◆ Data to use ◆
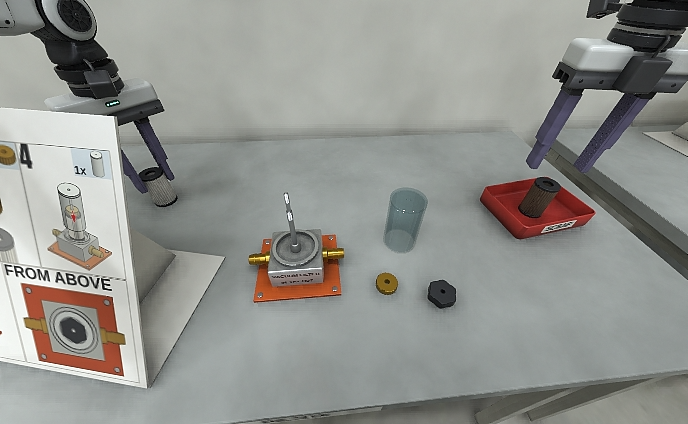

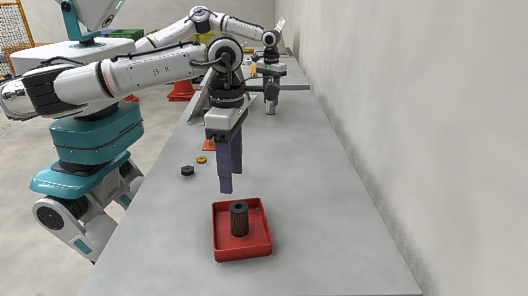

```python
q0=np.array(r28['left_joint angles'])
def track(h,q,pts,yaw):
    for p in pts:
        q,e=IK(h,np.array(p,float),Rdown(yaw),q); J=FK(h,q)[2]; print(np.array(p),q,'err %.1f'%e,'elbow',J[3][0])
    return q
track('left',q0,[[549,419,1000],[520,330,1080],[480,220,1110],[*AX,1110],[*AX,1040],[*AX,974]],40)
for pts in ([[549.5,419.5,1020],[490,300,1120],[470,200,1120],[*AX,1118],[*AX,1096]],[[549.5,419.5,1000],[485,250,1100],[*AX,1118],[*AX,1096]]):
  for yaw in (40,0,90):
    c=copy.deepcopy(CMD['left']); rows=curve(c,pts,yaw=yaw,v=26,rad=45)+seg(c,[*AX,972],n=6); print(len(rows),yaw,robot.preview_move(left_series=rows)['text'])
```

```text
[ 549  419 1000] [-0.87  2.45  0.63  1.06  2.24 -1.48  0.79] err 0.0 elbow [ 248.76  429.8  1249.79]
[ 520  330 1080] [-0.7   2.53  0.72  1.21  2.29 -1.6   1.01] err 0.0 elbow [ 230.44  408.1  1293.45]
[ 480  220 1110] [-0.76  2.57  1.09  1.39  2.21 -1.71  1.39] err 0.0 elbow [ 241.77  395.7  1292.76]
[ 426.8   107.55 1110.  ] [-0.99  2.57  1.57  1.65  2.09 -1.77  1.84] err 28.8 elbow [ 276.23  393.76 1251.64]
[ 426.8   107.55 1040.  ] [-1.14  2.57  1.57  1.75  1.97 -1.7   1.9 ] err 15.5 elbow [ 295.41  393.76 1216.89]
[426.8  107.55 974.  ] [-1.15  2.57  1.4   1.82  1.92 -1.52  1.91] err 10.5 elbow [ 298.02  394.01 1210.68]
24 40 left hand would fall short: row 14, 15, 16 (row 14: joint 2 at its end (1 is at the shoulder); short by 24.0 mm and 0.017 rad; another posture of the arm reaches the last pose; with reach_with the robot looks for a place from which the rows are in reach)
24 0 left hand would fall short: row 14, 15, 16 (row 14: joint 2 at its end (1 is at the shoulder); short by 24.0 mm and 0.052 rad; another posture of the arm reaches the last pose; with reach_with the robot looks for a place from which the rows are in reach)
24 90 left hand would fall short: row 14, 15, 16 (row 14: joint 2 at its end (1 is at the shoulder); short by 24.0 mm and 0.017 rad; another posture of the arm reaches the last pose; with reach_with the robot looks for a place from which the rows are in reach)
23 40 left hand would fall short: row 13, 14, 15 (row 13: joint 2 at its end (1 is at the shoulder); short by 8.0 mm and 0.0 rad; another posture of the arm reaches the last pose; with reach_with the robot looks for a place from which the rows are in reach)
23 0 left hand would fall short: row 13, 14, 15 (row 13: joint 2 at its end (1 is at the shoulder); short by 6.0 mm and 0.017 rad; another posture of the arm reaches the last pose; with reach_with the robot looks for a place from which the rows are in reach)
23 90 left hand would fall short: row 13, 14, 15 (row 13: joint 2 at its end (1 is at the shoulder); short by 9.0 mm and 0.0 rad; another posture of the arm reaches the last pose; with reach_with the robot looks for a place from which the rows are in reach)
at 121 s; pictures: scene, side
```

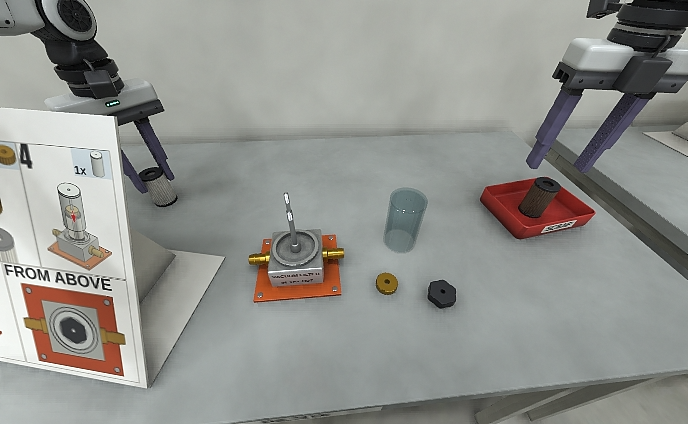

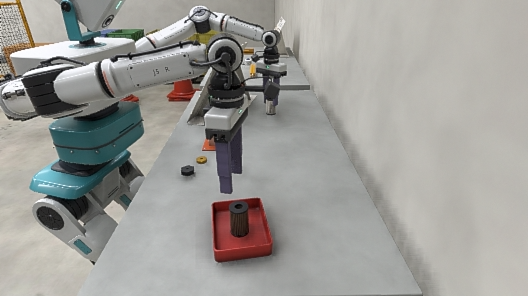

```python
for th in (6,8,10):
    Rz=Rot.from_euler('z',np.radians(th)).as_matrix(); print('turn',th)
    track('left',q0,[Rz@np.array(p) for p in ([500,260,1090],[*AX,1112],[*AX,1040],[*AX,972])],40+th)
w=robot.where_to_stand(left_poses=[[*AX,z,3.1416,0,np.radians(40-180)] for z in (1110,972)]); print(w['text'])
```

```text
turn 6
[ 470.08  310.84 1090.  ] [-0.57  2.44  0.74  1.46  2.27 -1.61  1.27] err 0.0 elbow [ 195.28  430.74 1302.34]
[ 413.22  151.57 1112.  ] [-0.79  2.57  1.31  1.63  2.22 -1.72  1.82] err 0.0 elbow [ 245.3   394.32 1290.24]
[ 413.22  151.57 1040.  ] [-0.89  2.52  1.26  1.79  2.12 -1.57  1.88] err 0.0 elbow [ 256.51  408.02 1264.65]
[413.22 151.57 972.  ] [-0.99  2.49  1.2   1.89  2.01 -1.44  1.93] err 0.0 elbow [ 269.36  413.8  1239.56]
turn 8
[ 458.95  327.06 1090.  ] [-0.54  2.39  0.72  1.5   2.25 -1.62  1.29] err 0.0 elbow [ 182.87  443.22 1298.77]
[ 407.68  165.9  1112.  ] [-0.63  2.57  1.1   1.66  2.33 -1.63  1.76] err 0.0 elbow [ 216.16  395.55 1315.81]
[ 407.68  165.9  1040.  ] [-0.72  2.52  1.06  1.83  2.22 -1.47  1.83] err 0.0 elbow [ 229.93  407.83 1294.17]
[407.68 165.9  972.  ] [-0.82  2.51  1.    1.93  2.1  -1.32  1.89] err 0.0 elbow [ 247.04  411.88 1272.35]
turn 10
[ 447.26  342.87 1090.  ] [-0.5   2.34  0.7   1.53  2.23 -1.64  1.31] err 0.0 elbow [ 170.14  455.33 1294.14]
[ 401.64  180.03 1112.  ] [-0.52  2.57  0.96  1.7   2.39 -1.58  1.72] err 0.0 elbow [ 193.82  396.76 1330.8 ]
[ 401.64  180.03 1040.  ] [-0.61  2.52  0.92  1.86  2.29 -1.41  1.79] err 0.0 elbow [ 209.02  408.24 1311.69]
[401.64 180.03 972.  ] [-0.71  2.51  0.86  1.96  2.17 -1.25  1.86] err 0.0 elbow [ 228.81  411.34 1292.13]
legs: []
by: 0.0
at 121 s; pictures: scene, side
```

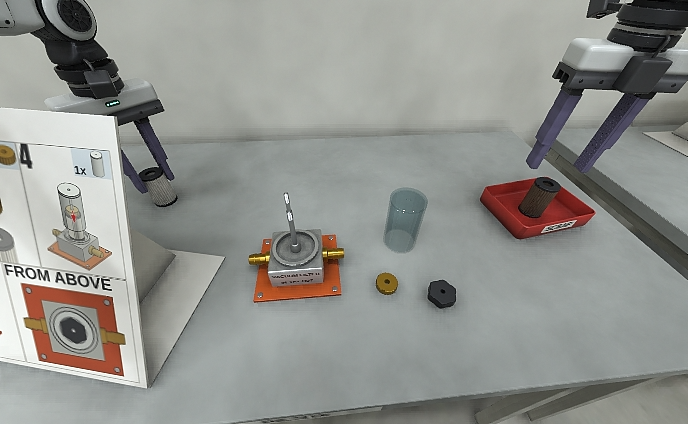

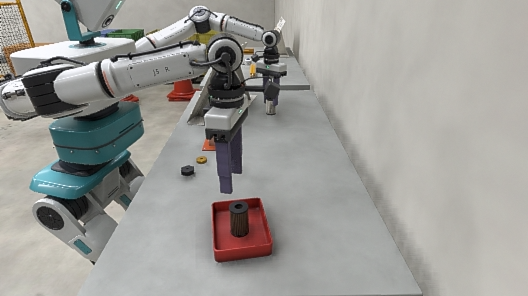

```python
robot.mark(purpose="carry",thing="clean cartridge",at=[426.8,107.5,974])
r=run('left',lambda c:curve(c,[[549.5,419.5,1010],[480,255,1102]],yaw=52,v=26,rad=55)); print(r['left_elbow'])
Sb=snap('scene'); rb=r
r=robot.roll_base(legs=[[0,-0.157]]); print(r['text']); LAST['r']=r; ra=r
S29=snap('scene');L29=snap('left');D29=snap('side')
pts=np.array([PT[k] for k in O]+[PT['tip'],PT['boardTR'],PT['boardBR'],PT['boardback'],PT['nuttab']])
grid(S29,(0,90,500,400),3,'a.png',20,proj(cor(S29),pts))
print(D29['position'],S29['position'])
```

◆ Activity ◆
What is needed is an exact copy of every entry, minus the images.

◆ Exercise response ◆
```python
q0=np.array(r28['left_joint angles'])
def track(h,q,pts,yaw):
    for p in pts:
        q,e=IK(h,np.array(p,float),Rdown(yaw),q); J=FK(h,q)[2]; print(np.array(p),q,'err %.1f'%e,'elbow',J[3][0])
    return q
track('left',q0,[[549,419,1000],[520,330,1080],[480,220,1110],[*AX,1110],[*AX,1040],[*AX,974]],40)
for pts in ([[549.5,419.5,1020],[490,300,1120],[470,200,1120],[*AX,1118],[*AX,1096]],[[549.5,419.5,1000],[485,250,1100],[*AX,1118],[*AX,1096]]):
  for yaw in (40,0,90):
    c=copy.deepcopy(CMD['left']); rows=curve(c,pts,yaw=yaw,v=26,rad=45)+seg(c,[*AX,972],n=6); print(len(rows),yaw,robot.preview_move(left_series=rows)['text'])
```

```text
[ 549  419 1000] [-0.87  2.45  0.63  1.06  2.24 -1.48  0.79] err 0.0 elbow [ 248.76  429.8  1249.79]
[ 520  330 1080] [-0.7   2.53  0.72  1.21  2.29 -1.6   1.01] err 0.0 elbow [ 230.44  408.1  1293.45]
[ 480  220 1110] [-0.76  2.57  1.09  1.39  2.21 -1.71  1.39] err 0.0 elbow [ 241.77  395.7  1292.76]
[ 426.8   107.55 1110.  ] [-0.99  2.57  1.57  1.65  2.09 -1.77  1.84] err 28.8 elbow [ 276.23  393.76 1251.64]
[ 426.8   107.55 1040.  ] [-1.14  2.57  1.57  1.75  1.97 -1.7   1.9 ] err 15.5 elbow [ 295.41  393.76 1216.89]
[426.8  107.55 974.  ] [-1.15  2.57  1.4   1.82  1.92 -1.52  1.91] err 10.5 elbow [ 298.02  394.01 1210.68]
24 40 left hand would fall short: row 14, 15, 16 (row 14: joint 2 at its end (1 is at the shoulder); short by 24.0 mm and 0.017 rad; another posture of the arm reaches the last pose; with reach_with the robot looks for a place from which the rows are in reach)
24 0 left hand would fall short: row 14, 15, 16 (row 14: joint 2 at its end (1 is at the shoulder); short by 24.0 mm and 0.052 rad; another posture of the arm reaches the last pose; with reach_with the robot looks for a place from which the rows are in reach)
24 90 left hand would fall short: row 14, 15, 16 (row 14: joint 2 at its end (1 is at the shoulder); short by 24.0 mm and 0.017 rad; another posture of the arm reaches the last pose; with reach_with the robot looks for a place from which the rows are in reach)
23 40 left hand would fall short: row 13, 14, 15 (row 13: joint 2 at its end (1 is at the shoulder); short by 8.0 mm and 0.0 rad; another posture of the arm reaches the last pose; with reach_with the robot looks for a place from which the rows are in reach)
23 0 left hand would fall short: row 13, 14, 15 (row 13: joint 2 at its end (1 is at the shoulder); short by 6.0 mm and 0.017 rad; another posture of the arm reaches the last pose; with reach_with the robot looks for a place from which the rows are in reach)
23 90 left hand would fall short: row 13, 14, 15 (row 13: joint 2 at its end (1 is at the shoulder); short by 9.0 mm and 0.0 rad; another posture of the arm reaches the last pose; with reach_with the robot looks for a place from which the rows are in reach)
at 121 s; pictures: scene, side
```



```python
for th in (6,8,10):
    Rz=Rot.from_euler('z',np.radians(th)).as_matrix(); print('turn',th)
    track('left',q0,[Rz@np.array(p) for p in ([500,260,1090],[*AX,1112],[*AX,1040],[*AX,972])],40+th)
w=robot.where_to_stand(left_poses=[[*AX,z,3.1416,0,np.radians(40-180)] for z in (1110,972)]); print(w['text'])
```

```text
turn 6
[ 470.08  310.84 1090.  ] [-0.57  2.44  0.74  1.46  2.27 -1.61  1.27] err 0.0 elbow [ 195.28  430.74 1302.34]
[ 413.22  151.57 1112.  ] [-0.79  2.57  1.31  1.63  2.22 -1.72  1.82] err 0.0 elbow [ 245.3   394.32 1290.24]
[ 413.22  151.57 1040.  ] [-0.89  2.52  1.26  1.79  2.12 -1.57  1.88] err 0.0 elbow [ 256.51  408.02 1264.65]
[413.22 151.57 972.  ] [-0.99  2.49  1.2   1.89  2.01 -1.44  1.93] err 0.0 elbow [ 269.36  413.8  1239.56]
turn 8
[ 458.95  327.06 1090.  ] [-0.54  2.39  0.72  1.5   2.25 -1.62  1.29] err 0.0 elbow [ 182.87  443.22 1298.77]
[ 407.68  165.9  1112.  ] [-0.63  2.57  1.1   1.66  2.33 -1.63  1.76] err 0.0 elbow [ 216.16  395.55 1315.81]
[ 407.68  165.9  1040.  ] [-0.72  2.52  1.06  1.83  2.22 -1.47  1.83] err 0.0 elbow [ 229.93  407.83 1294.17]
[407.68 165.9  972.  ] [-0.82  2.51  1.    1.93  2.1  -1.32  1.89] err 0.0 elbow [ 247.04  411.88 1272.35]
turn 10
[ 447.26  342.87 1090.  ] [-0.5   2.34  0.7   1.53  2.23 -1.64  1.31] err 0.0 elbow [ 170.14  455.33 1294.14]
[ 401.64  180.03 1112.  ] [-0.52  2.57  0.96  1.7   2.39 -1.58  1.72] err 0.0 elbow [ 193.82  396.76 1330.8 ]
[ 401.64  180.03 1040.  ] [-0.61  2.52  0.92  1.86  2.29 -1.41  1.79] err 0.0 elbow [ 209.02  408.24 1311.69]
[401.64 180.03 972.  ] [-0.71  2.51  0.86  1.96  2.17 -1.25  1.86] err 0.0 elbow [ 228.81  411.34 1292.13]
legs: []
by: 0.0
at 121 s; pictures: scene, side
```



```python
robot.mark(purpose="carry",thing="clean cartridge",at=[426.8,107.5,974])
r=run('left',lambda c:curve(c,[[549.5,419.5,1010],[480,255,1102]],yaw=52,v=26,rad=55)); print(r['left_elbow'])
Sb=snap('scene'); rb=r
r=robot.roll_base(legs=[[0,-0.157]]); print(r['text']); LAST['r']=r; ra=r
S29=snap('scene');L29=snap('left');D29=snap('side')
pts=np.array([PT[k] for k in O]+[PT['tip'],PT['boardTR'],PT['boardBR'],PT['boardback'],PT['nuttab']])
grid(S29,(0,90,500,400),3,'a.png',20,proj(cor(S29),pts))
print(D29['position'],S29['position'])
```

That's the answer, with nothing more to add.